The right of contribution, though often enforced among joint sureties, is by no means limited to them. It exists as well in the case of joint, or joint and several, debtors who are principals and not sureties (Chandler v. Brainard, 14 Pick. 285; Packard v. Nye, 2 Met. 47; Ray v. Powers, 134 Mass. 22; Hill v. Fuller, 188 Mass. 195; Ratte v. Ratte, 260 Mass. 165; Odiorne v. Moulton, 64 N. H. 211; Licht v. Klipp, 213 Iowa, 1071; Lorimer v. Julius Knack Coal Co. 246 Mich. 214; 64 Am. L. R. 210), if their obligations are equal in kind and degree. Stone v. Fenno, 6 Allen, 579. It arises when, and not before, one debtor pays the common debt. Thayer v. Daniels, 110 Mass. 345. Spelman v. Talbot, 123 Mass. 489. Ratte v. Ratte, 260 Mass. 165, 167. Waters v. Waters, 110 Conn. 342. It may be modified by contract (Blake v. Cole, 22 Pick. 97; Mansfield v. Edwards, 136 Mass. 15; Tait v. Downey, 267 Mass. 422, 430; 64 Am. L. R. 213, 221; 65 Am. L. R. 822), but it is based, not on contract, but on the *452general principle of justice that persons assuming a common burden shall bear it equally. Dering v. Earl of Winchelsea, 1 Cox Ch. 318. Putnam v. Misochi, 189 Mass. 421. Ratte v. Ratte, 260 Mass. 165, 168. Cass v. Stearns, 66 N. H. 301. It extends to cases where no really contractual obligation to contribute could be implied. Warner v. Morrison, 3 Allen, 566. McBride v. Potter-Lovell Co. 169 Mass. 7. Ratte v. Ratte, 260 Mass. 165. Asylum of St. Vincent de Paul v. McGuire, 239 N. Y. 375; 38 Am. L. R. 1214. It is true that contribution may be enforced in an action of contract (Batchelder v. Fiske, 17 Mass. 464; Warner v. Morrison, 3 Allen, 566; Griffin v. Kelleher, 132 Mass. 82; Weeks v. Parsons, 176 Mass. 570, 576), but in many instances the contract is implied by legal fiction rather than found by rational inference. Barry v. Ransom, 12 N. Y. 462, 466. A bill in equity often affords more complete remedies. Cary v. Holmes, 16 Gray, 127. New England Trust Co. v. New York Belting & Packing Co. 166 Mass. 42, 47. Durfee v. Kelly, 228 Mass. 571. Tait v. Downey, 267 Mass. 422, 430. Wolmershausen v. Gullick, [1893] 2 Ch. 514.
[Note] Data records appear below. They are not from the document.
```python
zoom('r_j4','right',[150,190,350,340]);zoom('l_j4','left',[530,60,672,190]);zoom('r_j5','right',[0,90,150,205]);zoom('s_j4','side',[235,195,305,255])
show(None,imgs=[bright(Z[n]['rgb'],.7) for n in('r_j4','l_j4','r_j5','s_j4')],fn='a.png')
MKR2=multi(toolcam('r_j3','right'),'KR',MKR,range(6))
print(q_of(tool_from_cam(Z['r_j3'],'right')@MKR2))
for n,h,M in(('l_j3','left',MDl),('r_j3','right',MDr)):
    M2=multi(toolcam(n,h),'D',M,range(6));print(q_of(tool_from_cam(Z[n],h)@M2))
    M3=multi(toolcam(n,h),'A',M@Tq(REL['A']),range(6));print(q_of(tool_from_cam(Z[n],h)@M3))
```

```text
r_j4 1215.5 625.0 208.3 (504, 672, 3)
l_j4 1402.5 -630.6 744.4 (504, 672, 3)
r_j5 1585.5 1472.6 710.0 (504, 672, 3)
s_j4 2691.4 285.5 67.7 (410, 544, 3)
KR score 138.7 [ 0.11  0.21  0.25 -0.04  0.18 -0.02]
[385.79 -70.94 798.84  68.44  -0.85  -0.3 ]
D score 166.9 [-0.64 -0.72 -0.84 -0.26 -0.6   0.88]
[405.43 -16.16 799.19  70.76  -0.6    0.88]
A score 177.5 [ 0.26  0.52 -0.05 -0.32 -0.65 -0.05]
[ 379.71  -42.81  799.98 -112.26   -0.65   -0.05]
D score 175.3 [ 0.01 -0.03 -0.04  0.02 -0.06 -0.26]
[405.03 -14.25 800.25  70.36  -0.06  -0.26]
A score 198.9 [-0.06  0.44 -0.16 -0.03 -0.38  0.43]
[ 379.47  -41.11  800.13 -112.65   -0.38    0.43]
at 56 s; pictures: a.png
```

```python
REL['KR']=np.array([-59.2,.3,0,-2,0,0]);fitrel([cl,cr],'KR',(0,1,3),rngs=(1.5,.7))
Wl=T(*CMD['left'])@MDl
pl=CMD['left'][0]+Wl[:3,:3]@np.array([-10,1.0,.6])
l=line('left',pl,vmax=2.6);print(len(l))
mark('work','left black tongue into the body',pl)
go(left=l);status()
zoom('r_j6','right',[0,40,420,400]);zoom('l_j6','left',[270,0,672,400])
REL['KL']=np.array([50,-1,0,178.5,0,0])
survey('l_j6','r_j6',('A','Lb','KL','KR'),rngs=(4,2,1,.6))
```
In the present case, since the debt was a valid common burden in its origin (Connor v. Craig, 226 Mass. 255, 257, 258), the fact that one debtor has acquired a personal defence by the running of the statute of limitations against an action by the creditor, does not absolve him from his duty to contribute which arises upon the payment of the debt by the other debtor who has no such defence. Wood v. Leland, 1 Met. 387, 388. Goldthwait v. Day, 149 Mass. 185, 188. Boardman v. Paige, 11 N. H. 431. Young v. Burnett, 81 N. H. 163. Hard v. Mingle, 141 App. Div. (N. Y.) 170, affirmed 206 N. Y. 179. Frew v. Scoular, 101 Neb. 131; L. R. A. 1917 F, 1065. See also Thayer v. Daniels, 110 Mass. 345; Seabury v. Sibley, 183 Mass. 105, 107. There is nothing inconsistent with this in Spelman v. Talbot, 123 Mass. 489.

Order of judgment for the plaintiff affirmed.